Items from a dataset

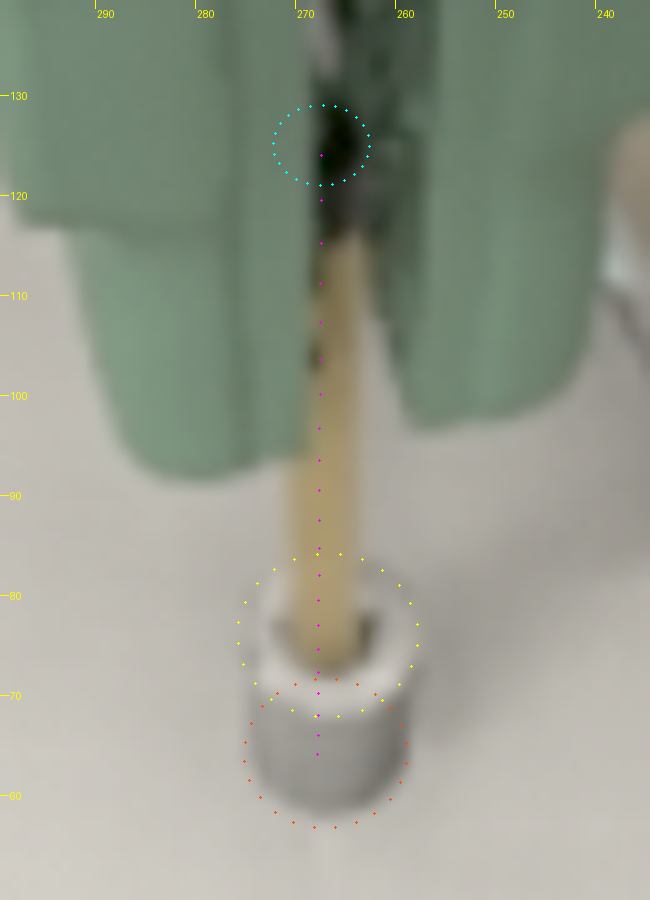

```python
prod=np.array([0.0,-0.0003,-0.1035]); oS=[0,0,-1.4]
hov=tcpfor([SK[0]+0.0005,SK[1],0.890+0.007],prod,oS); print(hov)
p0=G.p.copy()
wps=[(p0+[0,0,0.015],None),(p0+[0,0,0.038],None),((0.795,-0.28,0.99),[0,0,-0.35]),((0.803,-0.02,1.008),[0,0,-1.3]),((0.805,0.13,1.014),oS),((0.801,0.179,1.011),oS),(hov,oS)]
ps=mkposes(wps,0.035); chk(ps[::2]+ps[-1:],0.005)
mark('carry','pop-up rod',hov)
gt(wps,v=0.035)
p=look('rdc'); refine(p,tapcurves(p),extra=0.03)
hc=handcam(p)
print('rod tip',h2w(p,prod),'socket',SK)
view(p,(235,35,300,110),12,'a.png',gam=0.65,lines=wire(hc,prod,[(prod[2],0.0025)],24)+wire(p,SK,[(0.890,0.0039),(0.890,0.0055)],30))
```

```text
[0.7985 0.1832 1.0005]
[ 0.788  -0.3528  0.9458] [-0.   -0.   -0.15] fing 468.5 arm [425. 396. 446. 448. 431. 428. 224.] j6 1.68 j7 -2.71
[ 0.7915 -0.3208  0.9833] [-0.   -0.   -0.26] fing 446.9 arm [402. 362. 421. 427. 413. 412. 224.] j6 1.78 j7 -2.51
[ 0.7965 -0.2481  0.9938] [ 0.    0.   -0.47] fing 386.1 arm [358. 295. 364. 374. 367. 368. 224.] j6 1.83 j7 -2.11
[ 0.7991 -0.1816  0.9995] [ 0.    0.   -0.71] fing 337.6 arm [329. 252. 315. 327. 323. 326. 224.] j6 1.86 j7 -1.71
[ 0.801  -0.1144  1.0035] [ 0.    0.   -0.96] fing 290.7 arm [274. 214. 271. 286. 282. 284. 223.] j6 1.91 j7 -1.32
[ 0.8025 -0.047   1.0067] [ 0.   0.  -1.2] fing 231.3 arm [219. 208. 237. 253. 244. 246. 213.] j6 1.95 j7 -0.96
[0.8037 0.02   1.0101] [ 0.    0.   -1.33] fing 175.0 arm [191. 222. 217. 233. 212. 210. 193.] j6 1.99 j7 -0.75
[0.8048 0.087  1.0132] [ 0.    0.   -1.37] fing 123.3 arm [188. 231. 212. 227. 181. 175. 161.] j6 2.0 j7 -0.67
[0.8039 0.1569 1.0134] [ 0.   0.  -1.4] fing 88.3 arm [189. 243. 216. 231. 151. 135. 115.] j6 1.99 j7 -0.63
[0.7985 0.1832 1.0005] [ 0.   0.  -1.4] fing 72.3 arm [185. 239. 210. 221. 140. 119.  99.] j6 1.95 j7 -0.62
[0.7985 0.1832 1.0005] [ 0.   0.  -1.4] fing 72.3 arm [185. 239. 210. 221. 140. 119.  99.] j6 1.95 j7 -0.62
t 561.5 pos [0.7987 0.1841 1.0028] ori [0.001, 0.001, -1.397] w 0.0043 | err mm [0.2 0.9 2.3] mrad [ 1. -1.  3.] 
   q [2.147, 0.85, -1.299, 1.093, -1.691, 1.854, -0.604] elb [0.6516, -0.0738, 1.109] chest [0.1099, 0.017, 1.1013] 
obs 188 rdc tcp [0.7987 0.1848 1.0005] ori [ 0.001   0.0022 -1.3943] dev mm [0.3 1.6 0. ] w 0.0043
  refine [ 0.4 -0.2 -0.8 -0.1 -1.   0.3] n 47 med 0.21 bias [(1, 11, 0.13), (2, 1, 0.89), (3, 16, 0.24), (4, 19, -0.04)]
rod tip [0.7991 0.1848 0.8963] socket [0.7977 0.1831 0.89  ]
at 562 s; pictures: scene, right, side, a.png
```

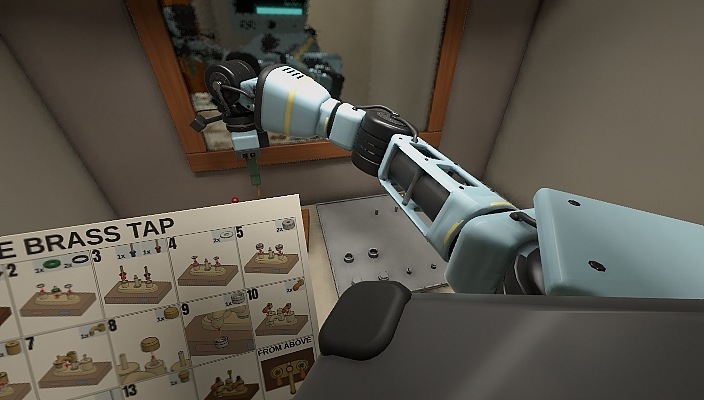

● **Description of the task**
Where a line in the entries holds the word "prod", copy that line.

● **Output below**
prod=np.array([0.0,-0.0003,-0.1035]); oS=[0,0,-1.4]
hov=tcpfor([SK[0]+0.0005,SK[1],0.890+0.007],prod,oS); print(hov)
print('rod tip',h2w(p,prod),'socket',SK)
view(p,(235,35,300,110),12,'a.png',gam=0.65,lines=wire(hc,prod,[(prod[2],0.0025)],24)+wire(p,SK,[(0.890,0.0039),(0.890,0.0055)],30))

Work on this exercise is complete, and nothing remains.